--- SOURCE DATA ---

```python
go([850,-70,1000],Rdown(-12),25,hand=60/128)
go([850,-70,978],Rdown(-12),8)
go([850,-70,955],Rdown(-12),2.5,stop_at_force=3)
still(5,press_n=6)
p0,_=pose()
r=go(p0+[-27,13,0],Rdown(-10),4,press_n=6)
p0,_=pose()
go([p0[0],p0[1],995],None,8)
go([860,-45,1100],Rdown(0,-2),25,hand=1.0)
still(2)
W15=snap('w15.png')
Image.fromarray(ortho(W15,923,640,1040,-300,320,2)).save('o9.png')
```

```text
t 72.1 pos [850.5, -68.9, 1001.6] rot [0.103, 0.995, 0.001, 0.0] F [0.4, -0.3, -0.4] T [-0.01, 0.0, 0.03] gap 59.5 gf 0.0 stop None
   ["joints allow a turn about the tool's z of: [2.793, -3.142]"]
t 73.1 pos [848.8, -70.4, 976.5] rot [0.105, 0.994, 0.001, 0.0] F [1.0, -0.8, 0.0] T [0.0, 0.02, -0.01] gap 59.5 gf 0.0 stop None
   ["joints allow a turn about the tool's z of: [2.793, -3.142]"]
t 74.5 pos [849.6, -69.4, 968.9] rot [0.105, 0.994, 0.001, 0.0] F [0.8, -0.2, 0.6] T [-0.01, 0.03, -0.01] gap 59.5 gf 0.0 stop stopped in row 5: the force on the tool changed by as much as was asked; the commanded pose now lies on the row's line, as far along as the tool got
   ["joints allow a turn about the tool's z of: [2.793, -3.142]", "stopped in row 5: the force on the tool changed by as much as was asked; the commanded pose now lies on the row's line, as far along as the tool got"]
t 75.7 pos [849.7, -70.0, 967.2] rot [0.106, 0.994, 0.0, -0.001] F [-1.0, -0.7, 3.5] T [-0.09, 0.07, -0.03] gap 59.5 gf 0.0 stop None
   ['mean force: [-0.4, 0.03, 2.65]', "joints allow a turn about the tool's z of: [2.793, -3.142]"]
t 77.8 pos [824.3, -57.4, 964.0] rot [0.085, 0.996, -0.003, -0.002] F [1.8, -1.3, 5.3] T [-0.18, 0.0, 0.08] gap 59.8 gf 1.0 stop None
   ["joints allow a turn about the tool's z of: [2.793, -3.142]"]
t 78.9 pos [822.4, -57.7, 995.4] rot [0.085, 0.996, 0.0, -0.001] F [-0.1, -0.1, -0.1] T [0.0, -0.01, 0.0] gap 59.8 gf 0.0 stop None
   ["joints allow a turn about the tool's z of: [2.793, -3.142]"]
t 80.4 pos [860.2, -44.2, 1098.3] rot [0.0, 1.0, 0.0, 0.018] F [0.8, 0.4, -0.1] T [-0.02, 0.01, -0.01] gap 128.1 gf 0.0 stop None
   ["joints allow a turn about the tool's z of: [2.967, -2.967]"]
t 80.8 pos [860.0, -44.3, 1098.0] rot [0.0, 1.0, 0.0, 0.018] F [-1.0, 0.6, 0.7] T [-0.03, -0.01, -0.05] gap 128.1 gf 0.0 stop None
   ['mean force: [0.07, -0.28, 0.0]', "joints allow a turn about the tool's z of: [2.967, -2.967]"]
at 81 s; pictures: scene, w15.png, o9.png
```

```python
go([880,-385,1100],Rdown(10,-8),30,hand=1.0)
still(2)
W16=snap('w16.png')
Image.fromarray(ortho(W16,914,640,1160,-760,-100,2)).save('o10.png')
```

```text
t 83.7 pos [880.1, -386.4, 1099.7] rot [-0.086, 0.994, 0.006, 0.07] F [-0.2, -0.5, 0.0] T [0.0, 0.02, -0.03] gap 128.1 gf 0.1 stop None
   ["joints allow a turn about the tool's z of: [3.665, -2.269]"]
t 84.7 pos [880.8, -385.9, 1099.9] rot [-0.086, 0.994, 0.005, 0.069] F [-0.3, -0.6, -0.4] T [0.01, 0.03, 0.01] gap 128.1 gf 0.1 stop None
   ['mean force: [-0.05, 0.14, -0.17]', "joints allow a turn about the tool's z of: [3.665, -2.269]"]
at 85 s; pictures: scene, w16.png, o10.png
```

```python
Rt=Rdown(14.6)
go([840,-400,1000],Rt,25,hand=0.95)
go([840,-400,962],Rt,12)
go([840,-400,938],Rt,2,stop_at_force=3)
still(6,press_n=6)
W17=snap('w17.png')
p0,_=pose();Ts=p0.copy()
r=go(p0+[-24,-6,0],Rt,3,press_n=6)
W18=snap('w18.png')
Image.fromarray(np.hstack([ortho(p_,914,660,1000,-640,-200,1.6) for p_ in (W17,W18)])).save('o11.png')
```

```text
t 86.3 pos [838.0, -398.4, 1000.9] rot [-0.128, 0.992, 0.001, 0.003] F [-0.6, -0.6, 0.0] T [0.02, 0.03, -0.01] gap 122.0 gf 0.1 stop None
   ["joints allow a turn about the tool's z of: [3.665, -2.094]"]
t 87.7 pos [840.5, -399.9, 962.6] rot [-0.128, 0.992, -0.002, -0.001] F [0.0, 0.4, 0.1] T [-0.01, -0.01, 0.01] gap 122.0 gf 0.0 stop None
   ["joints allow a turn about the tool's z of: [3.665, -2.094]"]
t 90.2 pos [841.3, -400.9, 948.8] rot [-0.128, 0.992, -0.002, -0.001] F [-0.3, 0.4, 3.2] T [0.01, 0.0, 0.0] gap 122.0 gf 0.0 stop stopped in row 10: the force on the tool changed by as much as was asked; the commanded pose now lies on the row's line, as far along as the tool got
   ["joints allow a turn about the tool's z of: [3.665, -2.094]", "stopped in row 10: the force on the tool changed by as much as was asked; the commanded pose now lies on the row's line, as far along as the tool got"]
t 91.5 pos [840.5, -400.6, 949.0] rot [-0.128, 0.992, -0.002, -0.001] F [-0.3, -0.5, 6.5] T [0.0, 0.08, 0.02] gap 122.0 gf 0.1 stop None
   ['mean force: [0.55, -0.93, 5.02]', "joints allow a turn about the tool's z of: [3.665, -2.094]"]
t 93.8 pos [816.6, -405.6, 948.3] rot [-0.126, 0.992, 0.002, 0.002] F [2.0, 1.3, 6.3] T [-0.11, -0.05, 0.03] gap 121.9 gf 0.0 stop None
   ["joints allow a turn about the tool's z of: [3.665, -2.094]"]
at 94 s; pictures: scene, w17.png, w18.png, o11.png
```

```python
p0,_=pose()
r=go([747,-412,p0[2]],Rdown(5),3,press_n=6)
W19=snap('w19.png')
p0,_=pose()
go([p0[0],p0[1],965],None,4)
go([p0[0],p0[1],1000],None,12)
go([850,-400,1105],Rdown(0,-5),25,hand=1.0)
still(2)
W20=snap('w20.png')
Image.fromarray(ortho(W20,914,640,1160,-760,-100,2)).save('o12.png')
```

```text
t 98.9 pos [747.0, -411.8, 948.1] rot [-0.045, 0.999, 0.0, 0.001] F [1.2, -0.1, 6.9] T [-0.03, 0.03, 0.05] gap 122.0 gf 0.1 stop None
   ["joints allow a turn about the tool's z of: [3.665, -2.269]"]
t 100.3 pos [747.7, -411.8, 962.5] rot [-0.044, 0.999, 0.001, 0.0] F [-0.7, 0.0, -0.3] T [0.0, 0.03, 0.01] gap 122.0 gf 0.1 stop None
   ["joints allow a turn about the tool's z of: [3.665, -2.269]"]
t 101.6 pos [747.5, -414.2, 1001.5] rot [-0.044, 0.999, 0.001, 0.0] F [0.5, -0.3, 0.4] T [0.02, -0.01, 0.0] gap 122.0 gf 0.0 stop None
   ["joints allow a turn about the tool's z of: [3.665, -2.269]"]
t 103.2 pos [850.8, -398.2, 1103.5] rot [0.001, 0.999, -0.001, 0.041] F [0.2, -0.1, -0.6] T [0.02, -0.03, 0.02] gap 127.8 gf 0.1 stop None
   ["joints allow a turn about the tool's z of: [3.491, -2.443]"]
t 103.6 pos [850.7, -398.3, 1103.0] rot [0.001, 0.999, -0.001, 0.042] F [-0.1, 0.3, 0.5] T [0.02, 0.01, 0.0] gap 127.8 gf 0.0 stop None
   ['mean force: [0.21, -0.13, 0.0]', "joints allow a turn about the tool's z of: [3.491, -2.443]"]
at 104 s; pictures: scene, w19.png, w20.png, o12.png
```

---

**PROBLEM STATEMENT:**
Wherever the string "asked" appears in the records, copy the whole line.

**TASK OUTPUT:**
t 74.5 pos [849.6, -69.4, 968.9] rot [0.105, 0.994, 0.001, 0.0] F [0.8, -0.2, 0.6] T [-0.01, 0.03, -0.01] gap 59.5 gf 0.0 stop stopped in row 5: the force on the tool changed by as much as was asked; the commanded pose now lies on the row's line, as far along as the tool got
   ["joints allow a turn about the tool's z of: [2.793, -3.142]", "stopped in row 5: the force on the tool changed by as much as was asked; the commanded pose now lies on the row's line, as far along as the tool got"]
t 90.2 pos [841.3, -400.9, 948.8] rot [-0.128, 0.992, -0.002, -0.001] F [-0.3, 0.4, 3.2] T [0.01, 0.0, 0.0] gap 122.0 gf 0.0 stop stopped in row 10: the force on the tool changed by as much as was asked; the commanded pose now lies on the row's line, as far along as the tool got
   ["joints allow a turn about the tool's z of: [3.665, -2.094]", "stopped in row 10: the force on the tool changed by as much as was asked; the commanded pose now lies on the row's line, as far along as the tool got"]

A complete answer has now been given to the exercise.